The Remuneration Committee is chaired by Martin Pike, and its other members are Peter Ward and Shirley Garrood. The Remuneration Committee will meet at least two times a year, or more frequently if required.
The Remuneration Committee’s terms of reference state that the Remuneration Committee must comprise at least three independent non-executive directors.
Appointments to the Remuneration Committee are made by the Board, on recommendation by the Nomination Committee. Appointments to the Remuneration Committee are made for a period of up to three years which may be extended for further periods of up to three years, provided the director whose appointment is being considered still meets the criteria for membership.
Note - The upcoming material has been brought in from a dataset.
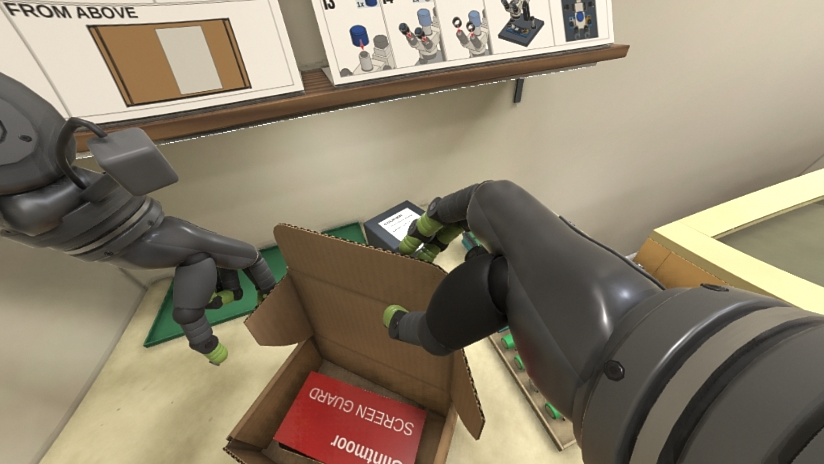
The responsibilities of the Committee are to determine and agree with the Board the remuneration policy and total individual remuneration packages of the Chairman, Executive Directors and senior management, including where relevant, benefit and pension arrangements, determine and agree with the Board any performance-related pay schemes for senior management and oversee any major changes in employee benefit structures throughout the Group.
The Committee takes into consideration the pay and conditions of employment for employees when considering Executives’ remuneration. The Committee is authorised to investigate any activity within its terms of reference and to seek any information that it requires from any employee. It has the right to consult professional advisers or, if it is not satisfied with the advice received, seek further independent professional advice at the Company’s expense. The Committee’s Chairman reports formally to the Board on its proceedings after each meeting.
The Chair of the Remuneration Committee will be available at the Annual General Meetings of the Company to respond to questions from shareholders on the activities of the Remuneration Committee.